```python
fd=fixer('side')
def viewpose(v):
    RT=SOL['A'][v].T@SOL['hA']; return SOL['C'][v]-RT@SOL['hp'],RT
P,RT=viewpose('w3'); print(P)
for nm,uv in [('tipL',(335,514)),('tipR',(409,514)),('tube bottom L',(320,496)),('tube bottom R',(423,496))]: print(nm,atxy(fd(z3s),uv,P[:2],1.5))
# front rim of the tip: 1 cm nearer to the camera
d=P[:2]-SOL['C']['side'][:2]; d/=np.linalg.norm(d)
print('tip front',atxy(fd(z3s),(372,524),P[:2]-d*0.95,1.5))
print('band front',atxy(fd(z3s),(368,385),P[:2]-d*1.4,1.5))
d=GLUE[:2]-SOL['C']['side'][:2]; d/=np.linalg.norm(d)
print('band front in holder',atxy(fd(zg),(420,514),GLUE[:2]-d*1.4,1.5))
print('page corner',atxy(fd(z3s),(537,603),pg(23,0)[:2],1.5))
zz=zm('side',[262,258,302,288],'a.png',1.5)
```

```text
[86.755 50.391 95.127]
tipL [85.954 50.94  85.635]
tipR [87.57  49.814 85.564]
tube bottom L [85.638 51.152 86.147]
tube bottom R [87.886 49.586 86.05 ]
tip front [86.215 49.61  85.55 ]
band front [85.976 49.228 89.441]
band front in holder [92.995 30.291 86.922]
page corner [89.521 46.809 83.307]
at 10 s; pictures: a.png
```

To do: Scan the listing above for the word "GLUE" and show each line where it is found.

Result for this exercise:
d=GLUE[:2]-SOL['C']['side'][:2]; d/=np.linalg.norm(d)
print('band front in holder',atxy(fd(zg),(420,514),GLUE[:2]-d*1.4,1.5))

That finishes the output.